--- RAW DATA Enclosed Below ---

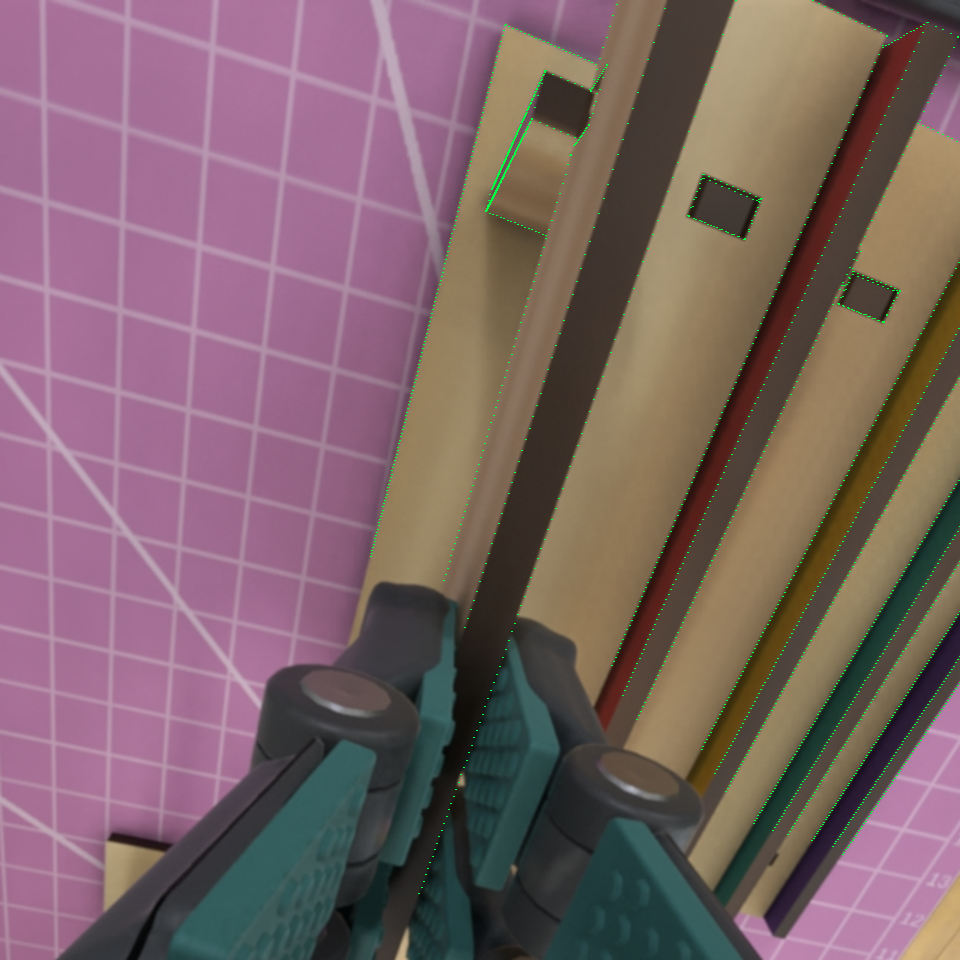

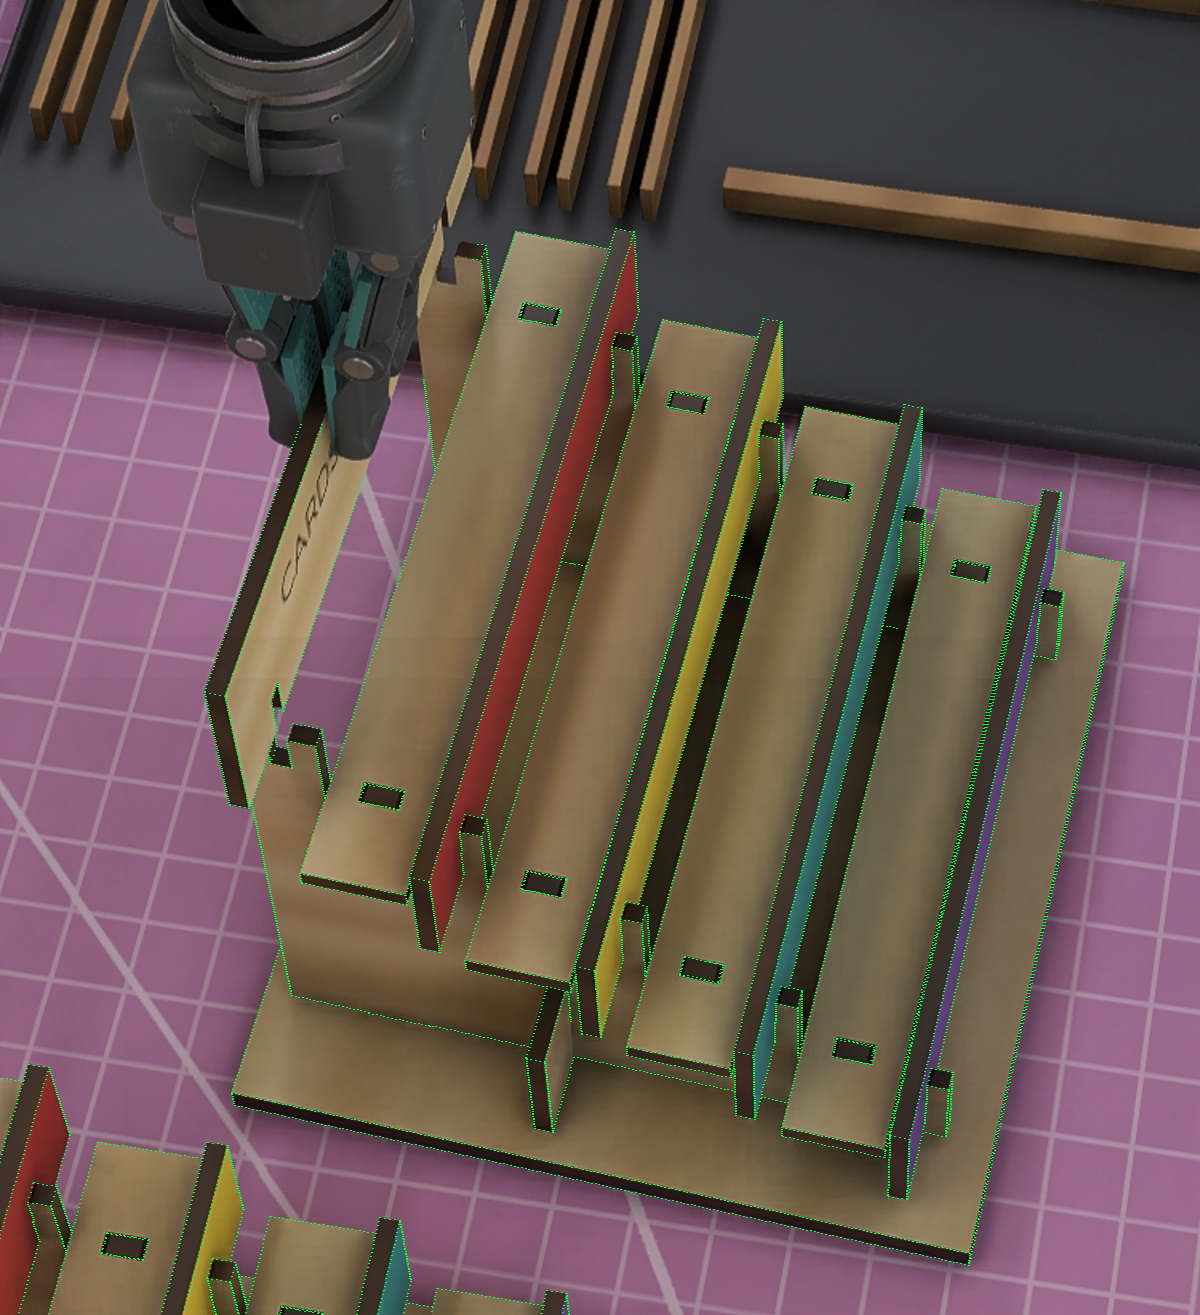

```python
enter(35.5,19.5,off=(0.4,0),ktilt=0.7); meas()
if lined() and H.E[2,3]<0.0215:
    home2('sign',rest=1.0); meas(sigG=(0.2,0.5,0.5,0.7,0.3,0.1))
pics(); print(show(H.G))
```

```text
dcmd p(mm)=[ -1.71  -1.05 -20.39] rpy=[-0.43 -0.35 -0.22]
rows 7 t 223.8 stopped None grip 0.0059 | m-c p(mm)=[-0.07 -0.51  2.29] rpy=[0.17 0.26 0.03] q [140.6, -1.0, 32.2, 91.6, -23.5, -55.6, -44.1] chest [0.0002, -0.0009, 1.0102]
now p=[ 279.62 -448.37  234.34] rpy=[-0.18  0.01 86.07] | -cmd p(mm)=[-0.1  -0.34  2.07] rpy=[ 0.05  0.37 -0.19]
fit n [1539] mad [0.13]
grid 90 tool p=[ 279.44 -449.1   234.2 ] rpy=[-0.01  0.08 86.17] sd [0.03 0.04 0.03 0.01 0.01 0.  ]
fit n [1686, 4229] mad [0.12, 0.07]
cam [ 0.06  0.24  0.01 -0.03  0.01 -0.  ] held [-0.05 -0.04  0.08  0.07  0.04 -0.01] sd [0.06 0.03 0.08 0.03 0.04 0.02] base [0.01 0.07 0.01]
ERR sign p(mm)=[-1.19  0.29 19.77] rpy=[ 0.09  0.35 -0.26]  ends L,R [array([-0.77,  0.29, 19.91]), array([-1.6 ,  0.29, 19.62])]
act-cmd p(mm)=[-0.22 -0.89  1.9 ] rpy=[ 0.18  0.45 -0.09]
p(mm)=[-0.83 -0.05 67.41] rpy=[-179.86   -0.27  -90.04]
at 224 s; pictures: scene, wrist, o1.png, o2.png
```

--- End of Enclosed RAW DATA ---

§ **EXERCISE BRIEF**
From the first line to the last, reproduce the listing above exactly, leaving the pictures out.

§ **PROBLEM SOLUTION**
```python
enter(35.5,19.5,off=(0.4,0),ktilt=0.7); meas()
if lined() and H.E[2,3]<0.0215:
    home2('sign',rest=1.0); meas(sigG=(0.2,0.5,0.5,0.7,0.3,0.1))
pics(); print(show(H.G))
```

```text
dcmd p(mm)=[ -1.71  -1.05 -20.39] rpy=[-0.43 -0.35 -0.22]
rows 7 t 223.8 stopped None grip 0.0059 | m-c p(mm)=[-0.07 -0.51  2.29] rpy=[0.17 0.26 0.03] q [140.6, -1.0, 32.2, 91.6, -23.5, -55.6, -44.1] chest [0.0002, -0.0009, 1.0102]
now p=[ 279.62 -448.37  234.34] rpy=[-0.18  0.01 86.07] | -cmd p(mm)=[-0.1  -0.34  2.07] rpy=[ 0.05  0.37 -0.19]
fit n [1539] mad [0.13]
grid 90 tool p=[ 279.44 -449.1   234.2 ] rpy=[-0.01  0.08 86.17] sd [0.03 0.04 0.03 0.01 0.01 0.  ]
fit n [1686, 4229] mad [0.12, 0.07]
cam [ 0.06  0.24  0.01 -0.03  0.01 -0.  ] held [-0.05 -0.04  0.08  0.07  0.04 -0.01] sd [0.06 0.03 0.08 0.03 0.04 0.02] base [0.01 0.07 0.01]
ERR sign p(mm)=[-1.19  0.29 19.77] rpy=[ 0.09  0.35 -0.26]  ends L,R [array([-0.77,  0.29, 19.91]), array([-1.6 ,  0.29, 19.62])]
act-cmd p(mm)=[-0.22 -0.89  1.9 ] rpy=[ 0.18  0.45 -0.09]
p(mm)=[-0.83 -0.05 67.41] rpy=[-179.86   -0.27  -90.04]
at 224 s; pictures: scene, wrist, o1.png, o2.png
```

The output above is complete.